Una capa de polvo se había asentado en la protección de plástico del velocímetro y el resto de indicadores. En un lado se apreciaba un rectángulo claramente definido en el que no había polvo. Algo había estado apoyado en el plástico hasta hacía poco. McCaleb se dio cuenta de la fortuna que había tenido. Probablemente nunca lo habría notado. Sólo se apreciaba desde el asiento del pasajero y cuando el sol incidía con un ángulo bajo.
– ¿Señora Cordell? -dijo McCaleb-. ¿Puede dar la vuelta y mirar esto desde el otro lado?
McCaleb esperó. Lockridge se apartó para que la mujer pudiera mirar. McCaleb señaló la silueta en el plástico. Tenía un formato de nueve por trece centímetros.
– ¿Llevaba su marido alguna foto suya o de los niños aquí?
Ella negó con la cabeza lentamente.
– No lo sé. Tenía fotos, pero no sé exactamente dónde las ponía. A lo mejor tenía una ahí, no lo sé. Yo nunca conducía este coche. Siempre íbamos en el Caravan, incluso cuando salíamos solos Jim y yo. Ya le he dicho que no me gustaba treparme aquí.
McCaleb asintió.
– ¿Hay algún compañero de trabajo que pudiera saberlo, que pudiera haberle acompañado en el trabajo o para ir a comer?
De regreso a la ciudad por la autopista del valle de Antelope, se encontraron con una aparentemente interminable cola de coches que pretendían avanzar en sentido contrario: trabajadores que regresaban a casa y gente que salía de la ciudad para pasar el fin de semana. McCaleb, sumido en sus pensamientos, apenas reparó en ellos. No escuchó a Lockridge hasta que repitió lo mismo por segunda vez.
– ¿Perdón?
– Decía que creo que te he ayudado al ver eso.
– Me has ayudado, Buddy. Quizá no lo hubiera visto, pero aun así me gustaría que te hubieras quedado en el coche. Para eso te pago, para que conduzcas.
– Sí, bueno, a lo mejor aún seguirías buscando si me hubiera quedado en el coche.
– Ahora nunca lo sabremos.
– Así que no vas a decirme lo que has descubierto.
– No he descubierto nada Buddy, nada.
Había mentido. Amelia Cordell le había dejado entrar otra vez en la casa y él había llamado a la oficina de la víctima, mientras Buddy aguardaba en el coche. McCaleb habló con el superior de Cordell, quien le proporcionó los nombres y números de los supervisores encargados del mantenimiento del acueducto con los que Cordell había trabajado a primeros de enero. McCaleb llamó entonces a la oficina de Lone Pine y habló con Maggie Mason, que era una de las citadas supervisoras.

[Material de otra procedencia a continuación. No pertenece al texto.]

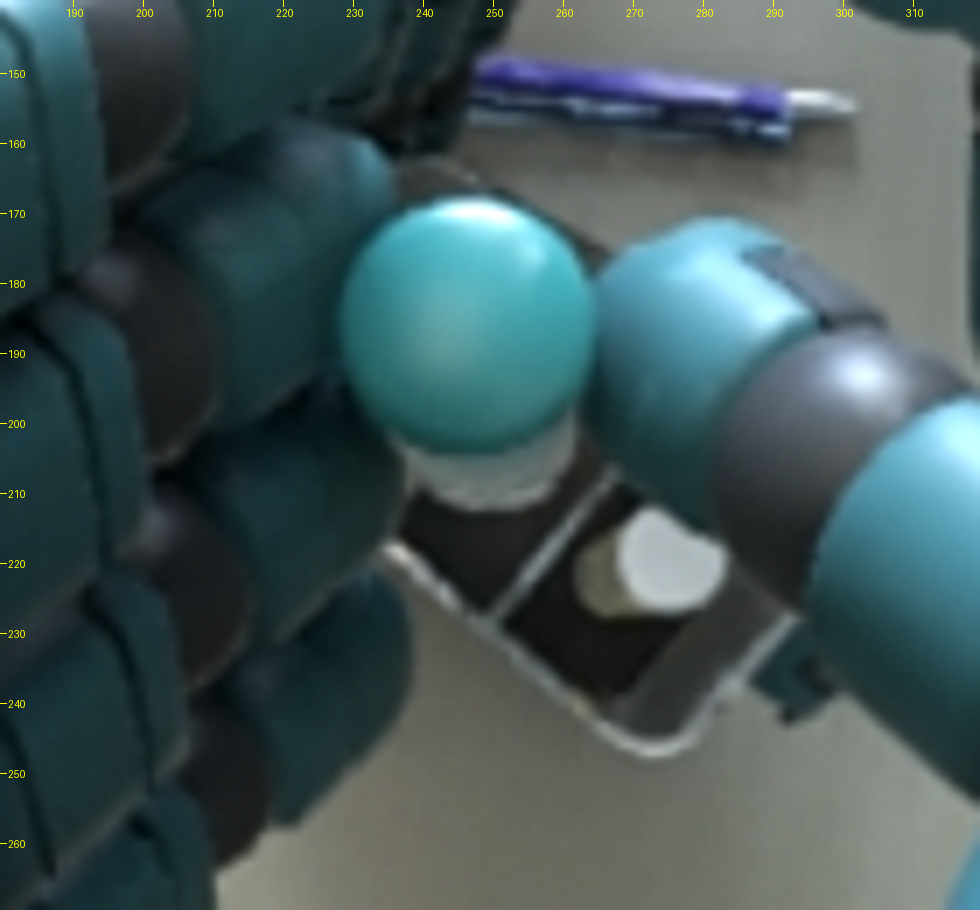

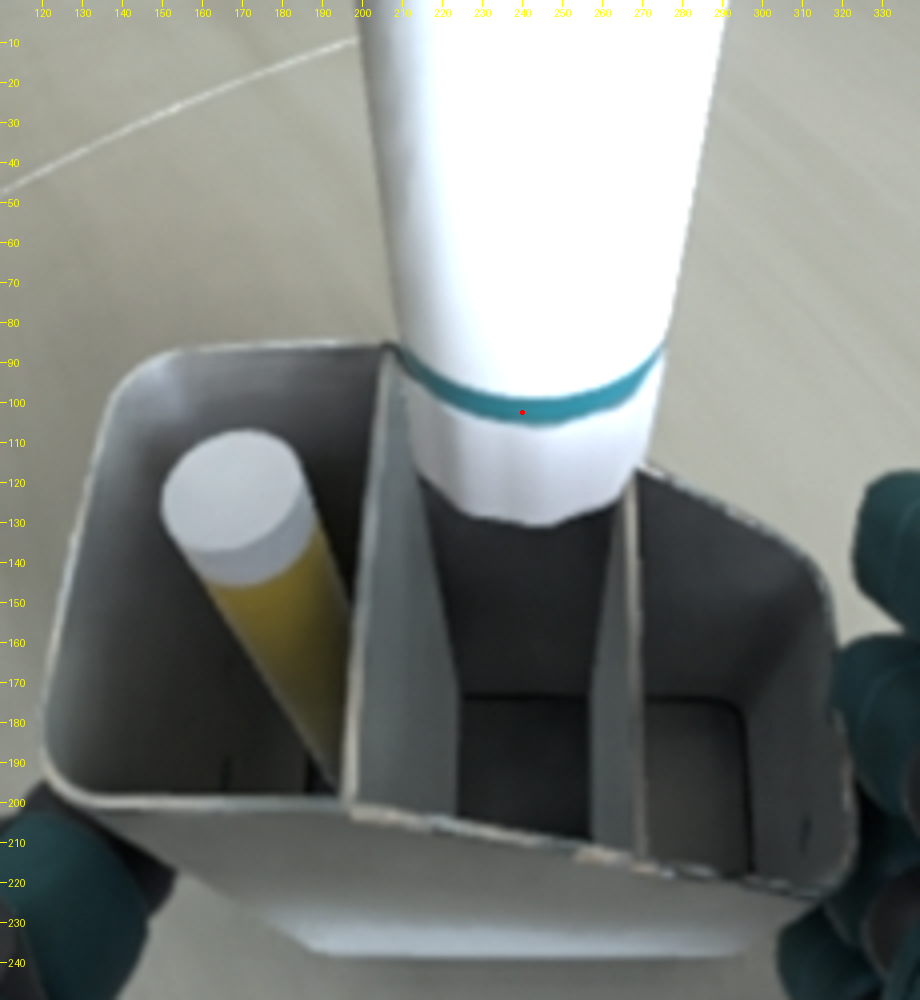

Explicó que había acompañado a Cordell a comer dos veces en la semana anterior a la muerte de éste. En ambas ocasiones había conducido Cordell.
Sin preguntarle por la relación que mantenía con Cordell, McCaleb preguntó a la mujer si había advertido algo de naturaleza personal en el salpicadero del Suburban. Mason afirmó sin dudar que había una fotografía de la familia de Cordell en el salpicadero. Dijo que incluso se había acercado a mirarla y recordaba que era una foto de la mujer de Cordell con las dos hijas pequeñas del matrimonio en su regazo.
En el camino de regreso, McCaleb sintió que en su interior crecía una mezcla de pavor y excitación. Alguien, en algún sitio, tenía el pendiente de Gloria Torres y la foto de familia de James Cordell. Sabía que la maldad de esos dos asesinatos cobraba forma en una persona que no mataba por dinero, ni por miedo ni por venganza. Era una maldad que iba mucho más lejos. Se enfrentaba a alguien que mataba por placer y para cumplir con una fantasía que lo quemaba como un virus en el interior de su cerebro.
El mal estaba en todas partes. McCaleb lo sabía mejor que nadie, pero también era consciente de que no podía enfrentarse a él en abstracto. Tenía que encarnarse en un cuerpo y respirar, encarnarse en una persona a la que él pudiera dar caza y destruir. McCaleb ya contaba con eso. Sintió que su corazón se enfurecía y una horrible y desconcertante sensación de dicha.